1937年,陈锡联率部夜袭阳明堡,炸掉日军24架飞机,战后蒋介石奖励2万大洋,可陈锡联晚年却说:“这仗没打好!弟兄们死得冤!”
1937年10月中旬,日军沿平绥线南下,兵锋直指太原,769团奉命侧击敌人后方,牵制日军攻势。
部队从原平撤到滹沱河东岸时,战士们还穿着单衣,山西的秋风已经带上了霜气,早晚冻得人手发僵,哈出去的气都是白的。
武器装备更是捉襟见肘,全团没几挺像样的机枪,子弹要省着用。
说来也巧,10月的一天傍晚,他带着几个侦察兵化装成农民,挑着柴担子溜到阳明堡附近。
那是日军临时修的前沿机场,滹沱河北岸的一片开阔地上,二十多架飞机整整齐齐排成几排。
陈锡联趴在半人高的玉米秆子里,从缝隙里往外瞧,夕阳斜照,铝制机翼反射着刺眼的光。
他注意到,机场四周的工事并不严密,巡逻的日军三三两两,态度懒散,地勤人员甚至还在飞机旁生火做饭。
这一趟,他心里基本有了底,回到驻地,他把自己关在屋里,对着昏黄的油灯看地图。
打,还是不打?不打,眼看着日军飞机天天去忻口、太原轰炸;打,部队缺弹少药,风险极大。
他抽了半宿旱烟,天亮前把桌子一拍,叫来营长们布置任务。
陈锡联决定由3营担任主攻,营长赵崇德是跟他从鄂豫皖一路杀出来的老兄弟。
按原计划,部队要先解决岗哨,再对飞机下手,大约是后半夜两点,一名日军哨兵突然扭头撒尿,正撞见摸上来的八路军战士。
那鬼子兵愣了一瞬,随即就要拉枪栓,这边眼疾手快,一把匕首解决了问题,但枪还是响了。
刹那间,机场四周的探照灯亮了,雪白的光柱像刀子一样扫过来。
“打!”
赵崇德大喊一声,带着人就从暗处跃起,3营的战士们扑向最近的飞机,有的掀开机舱盖往里塞手榴弹,有的把集束炸药捆在机翼下。
日军飞机的蒙皮大多是铝板和帆布混用,哪经得起这个,一点就着,油箱爆炸时,火球腾空而起,热浪把人的眉毛都烤卷了。
可日军也不是吃素的,机场边缘的碉堡里,几挺重机枪同时开火,子弹泼水似的扫过来。
赵崇德正带着人扑向最后一排飞机,一串子弹击中他的胸膛,旁边两个战士想把他拉下来,却发现营长已经没了气。
陈锡联在后方指挥所里,听见枪声从密集到稀疏,心一点点往下沉,天快亮时,撤下来的战士报告说,赵营长牺牲了,3营一共折了三十多个弟兄。
陈锡联半晌没说话,只是从牙缝里挤出一句:“收好崇德的遗体。

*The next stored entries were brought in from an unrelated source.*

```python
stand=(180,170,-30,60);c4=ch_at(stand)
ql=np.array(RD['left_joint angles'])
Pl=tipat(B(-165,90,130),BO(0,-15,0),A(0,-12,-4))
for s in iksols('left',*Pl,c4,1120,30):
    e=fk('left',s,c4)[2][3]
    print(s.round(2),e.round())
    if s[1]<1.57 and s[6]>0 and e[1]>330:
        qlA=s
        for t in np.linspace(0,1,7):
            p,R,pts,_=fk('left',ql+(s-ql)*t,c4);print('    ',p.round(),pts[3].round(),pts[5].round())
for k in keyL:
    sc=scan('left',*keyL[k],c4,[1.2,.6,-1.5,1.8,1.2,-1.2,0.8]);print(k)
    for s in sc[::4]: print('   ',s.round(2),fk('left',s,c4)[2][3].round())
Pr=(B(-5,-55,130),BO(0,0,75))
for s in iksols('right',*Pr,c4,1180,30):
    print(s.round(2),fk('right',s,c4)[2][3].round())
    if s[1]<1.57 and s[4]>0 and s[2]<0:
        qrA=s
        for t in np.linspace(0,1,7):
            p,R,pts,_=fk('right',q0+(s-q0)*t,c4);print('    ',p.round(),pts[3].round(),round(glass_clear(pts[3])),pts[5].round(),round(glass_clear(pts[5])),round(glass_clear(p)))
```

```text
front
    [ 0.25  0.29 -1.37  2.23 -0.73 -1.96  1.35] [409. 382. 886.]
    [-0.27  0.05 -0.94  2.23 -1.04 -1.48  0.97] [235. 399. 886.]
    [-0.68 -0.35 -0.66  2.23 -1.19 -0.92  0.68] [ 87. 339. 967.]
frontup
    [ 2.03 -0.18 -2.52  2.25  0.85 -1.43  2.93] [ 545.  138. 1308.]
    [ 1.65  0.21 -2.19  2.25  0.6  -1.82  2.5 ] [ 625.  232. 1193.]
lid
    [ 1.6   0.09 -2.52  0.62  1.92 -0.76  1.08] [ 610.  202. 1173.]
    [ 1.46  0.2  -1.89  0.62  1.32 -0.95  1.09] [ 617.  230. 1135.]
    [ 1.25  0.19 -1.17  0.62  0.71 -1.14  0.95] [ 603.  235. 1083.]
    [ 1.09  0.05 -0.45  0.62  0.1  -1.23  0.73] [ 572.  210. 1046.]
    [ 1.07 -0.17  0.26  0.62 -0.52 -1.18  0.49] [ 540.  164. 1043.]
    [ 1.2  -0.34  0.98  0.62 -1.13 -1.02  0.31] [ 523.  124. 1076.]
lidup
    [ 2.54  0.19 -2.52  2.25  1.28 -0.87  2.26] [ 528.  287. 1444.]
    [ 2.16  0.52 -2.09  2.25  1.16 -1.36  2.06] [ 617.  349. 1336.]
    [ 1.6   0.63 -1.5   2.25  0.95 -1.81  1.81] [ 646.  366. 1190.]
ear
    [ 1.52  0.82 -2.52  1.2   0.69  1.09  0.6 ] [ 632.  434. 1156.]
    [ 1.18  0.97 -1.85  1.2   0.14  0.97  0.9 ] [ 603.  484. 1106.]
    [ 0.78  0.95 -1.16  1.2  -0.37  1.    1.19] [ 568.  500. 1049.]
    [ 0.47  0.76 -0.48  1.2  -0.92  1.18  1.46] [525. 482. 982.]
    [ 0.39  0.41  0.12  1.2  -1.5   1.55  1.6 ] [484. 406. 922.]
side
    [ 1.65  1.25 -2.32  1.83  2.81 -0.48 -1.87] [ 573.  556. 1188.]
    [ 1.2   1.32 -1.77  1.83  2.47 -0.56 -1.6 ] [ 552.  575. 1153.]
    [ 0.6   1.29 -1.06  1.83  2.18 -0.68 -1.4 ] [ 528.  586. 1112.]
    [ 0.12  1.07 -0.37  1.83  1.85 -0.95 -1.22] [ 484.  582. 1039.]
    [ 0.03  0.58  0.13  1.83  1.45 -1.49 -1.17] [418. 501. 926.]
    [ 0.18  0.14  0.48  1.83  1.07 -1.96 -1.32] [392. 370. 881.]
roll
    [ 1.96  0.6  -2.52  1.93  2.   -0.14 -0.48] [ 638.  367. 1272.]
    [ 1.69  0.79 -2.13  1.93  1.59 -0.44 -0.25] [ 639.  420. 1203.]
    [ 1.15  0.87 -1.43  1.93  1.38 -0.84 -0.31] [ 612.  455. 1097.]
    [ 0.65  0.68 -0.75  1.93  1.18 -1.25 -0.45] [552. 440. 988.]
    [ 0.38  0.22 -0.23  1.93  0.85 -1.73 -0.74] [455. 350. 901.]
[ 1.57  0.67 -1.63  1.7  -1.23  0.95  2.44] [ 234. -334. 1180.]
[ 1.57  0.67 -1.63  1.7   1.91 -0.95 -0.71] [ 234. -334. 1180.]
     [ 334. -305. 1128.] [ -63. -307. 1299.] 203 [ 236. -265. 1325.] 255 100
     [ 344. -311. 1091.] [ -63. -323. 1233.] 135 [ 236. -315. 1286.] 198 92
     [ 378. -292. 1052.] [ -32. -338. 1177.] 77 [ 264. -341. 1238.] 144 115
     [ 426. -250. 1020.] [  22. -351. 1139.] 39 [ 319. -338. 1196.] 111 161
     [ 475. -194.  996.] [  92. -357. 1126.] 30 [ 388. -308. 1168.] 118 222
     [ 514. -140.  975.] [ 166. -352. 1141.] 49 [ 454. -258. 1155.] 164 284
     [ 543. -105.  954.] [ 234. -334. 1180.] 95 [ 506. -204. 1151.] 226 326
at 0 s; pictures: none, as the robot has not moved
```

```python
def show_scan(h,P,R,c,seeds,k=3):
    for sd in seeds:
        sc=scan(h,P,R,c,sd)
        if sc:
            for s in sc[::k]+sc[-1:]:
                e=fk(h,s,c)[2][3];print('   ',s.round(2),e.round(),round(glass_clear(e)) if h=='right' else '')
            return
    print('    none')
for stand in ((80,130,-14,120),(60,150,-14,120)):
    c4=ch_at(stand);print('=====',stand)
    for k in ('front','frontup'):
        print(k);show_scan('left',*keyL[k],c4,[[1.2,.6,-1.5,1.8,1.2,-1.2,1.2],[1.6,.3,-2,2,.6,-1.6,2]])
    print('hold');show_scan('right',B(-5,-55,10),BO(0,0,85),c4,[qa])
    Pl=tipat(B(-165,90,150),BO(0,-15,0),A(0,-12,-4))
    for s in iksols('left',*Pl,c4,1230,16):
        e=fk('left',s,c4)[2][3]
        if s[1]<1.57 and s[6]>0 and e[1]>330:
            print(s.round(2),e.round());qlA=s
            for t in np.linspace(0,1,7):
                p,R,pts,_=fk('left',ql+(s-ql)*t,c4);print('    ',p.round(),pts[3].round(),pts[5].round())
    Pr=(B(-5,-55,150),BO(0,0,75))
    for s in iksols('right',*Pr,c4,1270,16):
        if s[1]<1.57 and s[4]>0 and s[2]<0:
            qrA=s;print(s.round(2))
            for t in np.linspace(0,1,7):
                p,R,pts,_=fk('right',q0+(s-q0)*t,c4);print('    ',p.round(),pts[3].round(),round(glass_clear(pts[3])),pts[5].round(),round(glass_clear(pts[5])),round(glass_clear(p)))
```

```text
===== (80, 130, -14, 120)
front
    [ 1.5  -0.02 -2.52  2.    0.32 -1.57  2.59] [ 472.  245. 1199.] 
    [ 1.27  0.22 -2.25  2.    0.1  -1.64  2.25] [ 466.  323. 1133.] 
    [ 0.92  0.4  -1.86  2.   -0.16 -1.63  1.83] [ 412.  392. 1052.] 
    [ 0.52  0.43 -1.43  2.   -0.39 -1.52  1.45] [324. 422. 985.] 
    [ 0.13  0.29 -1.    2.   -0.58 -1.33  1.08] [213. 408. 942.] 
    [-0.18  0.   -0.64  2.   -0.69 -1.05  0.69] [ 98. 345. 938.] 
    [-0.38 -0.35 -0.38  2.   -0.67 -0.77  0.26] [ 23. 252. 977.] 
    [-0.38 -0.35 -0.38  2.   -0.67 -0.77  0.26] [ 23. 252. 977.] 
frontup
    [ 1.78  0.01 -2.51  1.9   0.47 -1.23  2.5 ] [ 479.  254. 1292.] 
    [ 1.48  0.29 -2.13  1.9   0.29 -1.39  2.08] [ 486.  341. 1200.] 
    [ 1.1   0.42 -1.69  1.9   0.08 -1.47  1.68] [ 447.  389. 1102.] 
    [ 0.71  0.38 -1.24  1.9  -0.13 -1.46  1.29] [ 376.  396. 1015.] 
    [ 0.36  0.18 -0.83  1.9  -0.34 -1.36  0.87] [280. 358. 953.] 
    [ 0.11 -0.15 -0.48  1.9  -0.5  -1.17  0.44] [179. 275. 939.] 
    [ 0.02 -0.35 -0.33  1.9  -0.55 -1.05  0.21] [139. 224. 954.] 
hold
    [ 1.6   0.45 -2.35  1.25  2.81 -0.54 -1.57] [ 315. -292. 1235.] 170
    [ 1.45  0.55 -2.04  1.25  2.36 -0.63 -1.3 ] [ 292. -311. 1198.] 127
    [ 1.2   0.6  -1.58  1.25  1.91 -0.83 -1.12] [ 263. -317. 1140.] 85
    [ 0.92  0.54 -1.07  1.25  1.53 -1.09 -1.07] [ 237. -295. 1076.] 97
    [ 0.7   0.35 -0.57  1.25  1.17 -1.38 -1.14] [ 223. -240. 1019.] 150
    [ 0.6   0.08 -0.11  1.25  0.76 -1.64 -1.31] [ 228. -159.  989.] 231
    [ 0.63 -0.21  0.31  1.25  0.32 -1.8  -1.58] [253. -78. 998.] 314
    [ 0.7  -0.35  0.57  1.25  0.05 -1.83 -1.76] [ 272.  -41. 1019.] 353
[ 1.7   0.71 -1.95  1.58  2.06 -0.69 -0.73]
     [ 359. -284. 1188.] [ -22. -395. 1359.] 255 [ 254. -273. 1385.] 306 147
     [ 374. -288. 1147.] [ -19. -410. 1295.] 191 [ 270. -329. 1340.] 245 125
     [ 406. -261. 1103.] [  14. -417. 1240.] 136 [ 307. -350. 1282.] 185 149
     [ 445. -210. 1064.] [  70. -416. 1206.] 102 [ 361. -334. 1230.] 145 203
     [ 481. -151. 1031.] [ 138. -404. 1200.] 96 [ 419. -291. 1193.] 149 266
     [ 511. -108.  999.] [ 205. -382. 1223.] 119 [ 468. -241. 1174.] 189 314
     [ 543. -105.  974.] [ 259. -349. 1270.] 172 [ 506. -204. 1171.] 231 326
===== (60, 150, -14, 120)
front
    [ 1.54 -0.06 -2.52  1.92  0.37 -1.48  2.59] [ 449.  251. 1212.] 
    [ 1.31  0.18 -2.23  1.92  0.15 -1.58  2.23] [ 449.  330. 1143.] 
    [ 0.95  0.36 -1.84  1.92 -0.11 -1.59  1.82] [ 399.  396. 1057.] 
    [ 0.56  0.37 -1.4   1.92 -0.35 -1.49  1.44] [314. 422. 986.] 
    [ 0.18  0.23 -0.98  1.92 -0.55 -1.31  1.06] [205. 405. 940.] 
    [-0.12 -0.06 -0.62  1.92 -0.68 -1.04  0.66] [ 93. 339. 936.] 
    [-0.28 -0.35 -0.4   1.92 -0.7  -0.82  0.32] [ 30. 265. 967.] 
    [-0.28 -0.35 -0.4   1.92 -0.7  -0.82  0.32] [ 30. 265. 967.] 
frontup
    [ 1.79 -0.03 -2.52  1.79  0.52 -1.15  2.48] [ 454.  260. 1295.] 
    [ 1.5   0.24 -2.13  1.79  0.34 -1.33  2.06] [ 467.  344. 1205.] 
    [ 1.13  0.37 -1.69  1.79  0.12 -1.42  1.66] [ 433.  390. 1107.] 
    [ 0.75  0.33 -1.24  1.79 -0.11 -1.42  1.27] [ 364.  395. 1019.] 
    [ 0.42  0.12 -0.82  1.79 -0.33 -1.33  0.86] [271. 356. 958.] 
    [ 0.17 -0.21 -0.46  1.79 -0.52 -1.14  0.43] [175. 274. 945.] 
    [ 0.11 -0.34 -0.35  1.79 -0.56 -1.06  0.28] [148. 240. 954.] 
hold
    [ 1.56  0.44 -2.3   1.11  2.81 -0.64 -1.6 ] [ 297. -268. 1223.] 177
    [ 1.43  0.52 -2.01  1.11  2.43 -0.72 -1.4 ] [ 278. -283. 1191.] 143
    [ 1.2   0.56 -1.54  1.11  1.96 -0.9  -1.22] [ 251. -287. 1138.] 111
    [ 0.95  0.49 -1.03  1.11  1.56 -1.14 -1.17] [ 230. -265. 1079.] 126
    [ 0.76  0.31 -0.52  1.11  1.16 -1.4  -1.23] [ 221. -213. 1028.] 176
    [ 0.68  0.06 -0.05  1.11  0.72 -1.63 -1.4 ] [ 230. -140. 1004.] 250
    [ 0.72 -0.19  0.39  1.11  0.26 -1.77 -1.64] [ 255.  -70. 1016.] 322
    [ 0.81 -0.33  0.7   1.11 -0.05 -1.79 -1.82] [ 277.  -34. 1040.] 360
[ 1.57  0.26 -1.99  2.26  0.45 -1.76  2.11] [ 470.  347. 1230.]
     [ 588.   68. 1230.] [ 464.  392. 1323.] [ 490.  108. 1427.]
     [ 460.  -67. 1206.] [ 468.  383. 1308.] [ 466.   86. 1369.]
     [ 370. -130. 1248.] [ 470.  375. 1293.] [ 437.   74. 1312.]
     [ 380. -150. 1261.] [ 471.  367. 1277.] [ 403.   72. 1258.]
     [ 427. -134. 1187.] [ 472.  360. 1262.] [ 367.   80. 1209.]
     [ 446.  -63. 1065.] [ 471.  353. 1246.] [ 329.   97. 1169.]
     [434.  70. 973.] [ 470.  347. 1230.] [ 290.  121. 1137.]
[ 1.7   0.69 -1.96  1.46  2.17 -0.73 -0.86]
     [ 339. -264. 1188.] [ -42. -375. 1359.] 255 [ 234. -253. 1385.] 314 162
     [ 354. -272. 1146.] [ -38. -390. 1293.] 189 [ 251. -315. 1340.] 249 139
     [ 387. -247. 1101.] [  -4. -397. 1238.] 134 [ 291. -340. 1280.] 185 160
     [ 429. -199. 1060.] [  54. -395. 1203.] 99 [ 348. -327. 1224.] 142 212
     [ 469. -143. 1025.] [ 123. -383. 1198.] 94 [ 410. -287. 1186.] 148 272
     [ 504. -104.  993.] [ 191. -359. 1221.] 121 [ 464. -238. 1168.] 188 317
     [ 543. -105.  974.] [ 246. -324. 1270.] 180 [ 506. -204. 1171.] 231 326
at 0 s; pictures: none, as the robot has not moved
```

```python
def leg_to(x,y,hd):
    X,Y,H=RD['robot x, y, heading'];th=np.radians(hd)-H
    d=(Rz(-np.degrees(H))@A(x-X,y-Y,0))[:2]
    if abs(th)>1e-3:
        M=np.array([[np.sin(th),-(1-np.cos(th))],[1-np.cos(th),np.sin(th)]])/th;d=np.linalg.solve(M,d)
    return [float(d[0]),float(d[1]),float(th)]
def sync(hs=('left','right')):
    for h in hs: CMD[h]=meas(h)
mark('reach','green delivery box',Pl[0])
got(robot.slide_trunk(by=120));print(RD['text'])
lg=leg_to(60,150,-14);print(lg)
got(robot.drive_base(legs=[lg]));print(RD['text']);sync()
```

”
这一仗,毁伤敌机二十四架,消息传开,全国轰动,蒋介石从南京发来电报,通令嘉奖,又派人送来两万大洋。
钱送到团部时,陈锡联正坐在门槛上擦枪,他抬头看了一眼,淡淡地说:“给牺牲弟兄的家属分一分,剩下的留作团里经费。”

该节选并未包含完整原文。